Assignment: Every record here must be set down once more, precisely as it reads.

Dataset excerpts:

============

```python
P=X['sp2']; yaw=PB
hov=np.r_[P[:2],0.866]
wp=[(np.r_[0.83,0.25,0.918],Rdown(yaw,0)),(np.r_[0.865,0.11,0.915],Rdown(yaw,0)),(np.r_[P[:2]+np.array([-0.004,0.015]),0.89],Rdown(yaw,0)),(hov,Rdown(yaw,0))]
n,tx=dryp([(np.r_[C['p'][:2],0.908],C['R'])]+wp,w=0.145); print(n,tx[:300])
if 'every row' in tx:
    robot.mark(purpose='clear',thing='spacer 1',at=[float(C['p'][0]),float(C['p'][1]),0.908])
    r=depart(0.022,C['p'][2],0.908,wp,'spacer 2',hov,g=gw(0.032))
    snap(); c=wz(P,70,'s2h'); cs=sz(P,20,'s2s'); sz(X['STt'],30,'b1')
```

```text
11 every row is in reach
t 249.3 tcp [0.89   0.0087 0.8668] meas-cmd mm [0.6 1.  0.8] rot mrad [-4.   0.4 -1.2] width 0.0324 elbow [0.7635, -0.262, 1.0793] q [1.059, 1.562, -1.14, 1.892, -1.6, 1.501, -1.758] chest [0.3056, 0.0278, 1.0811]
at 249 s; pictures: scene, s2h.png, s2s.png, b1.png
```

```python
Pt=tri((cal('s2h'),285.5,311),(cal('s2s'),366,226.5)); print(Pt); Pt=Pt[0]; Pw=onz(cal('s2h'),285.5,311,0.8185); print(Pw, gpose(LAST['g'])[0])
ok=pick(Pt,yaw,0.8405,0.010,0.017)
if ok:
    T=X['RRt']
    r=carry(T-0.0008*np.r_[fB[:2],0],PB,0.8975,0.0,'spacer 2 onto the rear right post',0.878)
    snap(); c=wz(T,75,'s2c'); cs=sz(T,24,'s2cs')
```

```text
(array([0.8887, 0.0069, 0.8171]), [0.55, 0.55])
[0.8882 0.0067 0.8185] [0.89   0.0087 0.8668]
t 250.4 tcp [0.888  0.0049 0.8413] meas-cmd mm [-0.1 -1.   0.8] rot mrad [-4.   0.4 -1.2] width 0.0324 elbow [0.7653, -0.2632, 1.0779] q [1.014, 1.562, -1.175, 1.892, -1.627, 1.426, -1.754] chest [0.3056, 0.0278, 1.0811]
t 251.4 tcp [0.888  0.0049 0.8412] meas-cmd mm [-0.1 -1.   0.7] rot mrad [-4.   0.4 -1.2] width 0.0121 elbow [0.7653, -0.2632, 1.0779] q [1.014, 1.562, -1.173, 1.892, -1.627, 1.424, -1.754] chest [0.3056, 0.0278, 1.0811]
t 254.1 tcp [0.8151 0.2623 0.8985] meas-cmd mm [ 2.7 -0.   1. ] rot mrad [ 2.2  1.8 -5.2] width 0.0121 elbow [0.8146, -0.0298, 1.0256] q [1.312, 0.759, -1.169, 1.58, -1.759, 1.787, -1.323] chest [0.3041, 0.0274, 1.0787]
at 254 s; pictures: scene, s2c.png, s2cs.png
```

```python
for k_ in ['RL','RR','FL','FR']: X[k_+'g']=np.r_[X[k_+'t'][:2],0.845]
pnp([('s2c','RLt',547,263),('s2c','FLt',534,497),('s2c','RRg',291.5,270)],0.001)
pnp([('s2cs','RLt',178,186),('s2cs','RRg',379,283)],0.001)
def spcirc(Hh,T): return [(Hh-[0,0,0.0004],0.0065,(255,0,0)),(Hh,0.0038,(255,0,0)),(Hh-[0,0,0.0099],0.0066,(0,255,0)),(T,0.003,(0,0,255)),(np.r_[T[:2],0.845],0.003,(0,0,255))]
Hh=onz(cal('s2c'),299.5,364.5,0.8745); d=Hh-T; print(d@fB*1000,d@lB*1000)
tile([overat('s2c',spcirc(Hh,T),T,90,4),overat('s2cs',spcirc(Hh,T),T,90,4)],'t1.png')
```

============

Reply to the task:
```python
P=X['sp2']; yaw=PB
hov=np.r_[P[:2],0.866]
wp=[(np.r_[0.83,0.25,0.918],Rdown(yaw,0)),(np.r_[0.865,0.11,0.915],Rdown(yaw,0)),(np.r_[P[:2]+np.array([-0.004,0.015]),0.89],Rdown(yaw,0)),(hov,Rdown(yaw,0))]
n,tx=dryp([(np.r_[C['p'][:2],0.908],C['R'])]+wp,w=0.145); print(n,tx[:300])
if 'every row' in tx:
    robot.mark(purpose='clear',thing='spacer 1',at=[float(C['p'][0]),float(C['p'][1]),0.908])
    r=depart(0.022,C['p'][2],0.908,wp,'spacer 2',hov,g=gw(0.032))
    snap(); c=wz(P,70,'s2h'); cs=sz(P,20,'s2s'); sz(X['STt'],30,'b1')
```

```text
11 every row is in reach
t 249.3 tcp [0.89   0.0087 0.8668] meas-cmd mm [0.6 1.  0.8] rot mrad [-4.   0.4 -1.2] width 0.0324 elbow [0.7635, -0.262, 1.0793] q [1.059, 1.562, -1.14, 1.892, -1.6, 1.501, -1.758] chest [0.3056, 0.0278, 1.0811]
at 249 s; pictures: scene, s2h.png, s2s.png, b1.png
```

```python
Pt=tri((cal('s2h'),285.5,311),(cal('s2s'),366,226.5)); print(Pt); Pt=Pt[0]; Pw=onz(cal('s2h'),285.5,311,0.8185); print(Pw, gpose(LAST['g'])[0])
ok=pick(Pt,yaw,0.8405,0.010,0.017)
if ok:
    T=X['RRt']
    r=carry(T-0.0008*np.r_[fB[:2],0],PB,0.8975,0.0,'spacer 2 onto the rear right post',0.878)
    snap(); c=wz(T,75,'s2c'); cs=sz(T,24,'s2cs')
```

```text
(array([0.8887, 0.0069, 0.8171]), [0.55, 0.55])
[0.8882 0.0067 0.8185] [0.89   0.0087 0.8668]
t 250.4 tcp [0.888  0.0049 0.8413] meas-cmd mm [-0.1 -1.   0.8] rot mrad [-4.   0.4 -1.2] width 0.0324 elbow [0.7653, -0.2632, 1.0779] q [1.014, 1.562, -1.175, 1.892, -1.627, 1.426, -1.754] chest [0.3056, 0.0278, 1.0811]
t 251.4 tcp [0.888  0.0049 0.8412] meas-cmd mm [-0.1 -1.   0.7] rot mrad [-4.   0.4 -1.2] width 0.0121 elbow [0.7653, -0.2632, 1.0779] q [1.014, 1.562, -1.173, 1.892, -1.627, 1.424, -1.754] chest [0.3056, 0.0278, 1.0811]
t 254.1 tcp [0.8151 0.2623 0.8985] meas-cmd mm [ 2.7 -0.   1. ] rot mrad [ 2.2  1.8 -5.2] width 0.0121 elbow [0.8146, -0.0298, 1.0256] q [1.312, 0.759, -1.169, 1.58, -1.759, 1.787, -1.323] chest [0.3041, 0.0274, 1.0787]
at 254 s; pictures: scene, s2c.png, s2cs.png
```

```python
for k_ in ['RL','RR','FL','FR']: X[k_+'g']=np.r_[X[k_+'t'][:2],0.845]
pnp([('s2c','RLt',547,263),('s2c','FLt',534,497),('s2c','RRg',291.5,270)],0.001)
pnp([('s2cs','RLt',178,186),('s2cs','RRg',379,283)],0.001)
def spcirc(Hh,T): return [(Hh-[0,0,0.0004],0.0065,(255,0,0)),(Hh,0.0038,(255,0,0)),(Hh-[0,0,0.0099],0.0066,(0,255,0)),(T,0.003,(0,0,255)),(np.r_[T[:2],0.845],0.003,(0,0,255))]
Hh=onz(cal('s2c'),299.5,364.5,0.8745); d=Hh-T; print(d@fB*1000,d@lB*1000)
tile([overat('s2c',spcirc(Hh,T),T,90,4),overat('s2cs',spcirc(Hh,T),T,90,4)],'t1.png')
```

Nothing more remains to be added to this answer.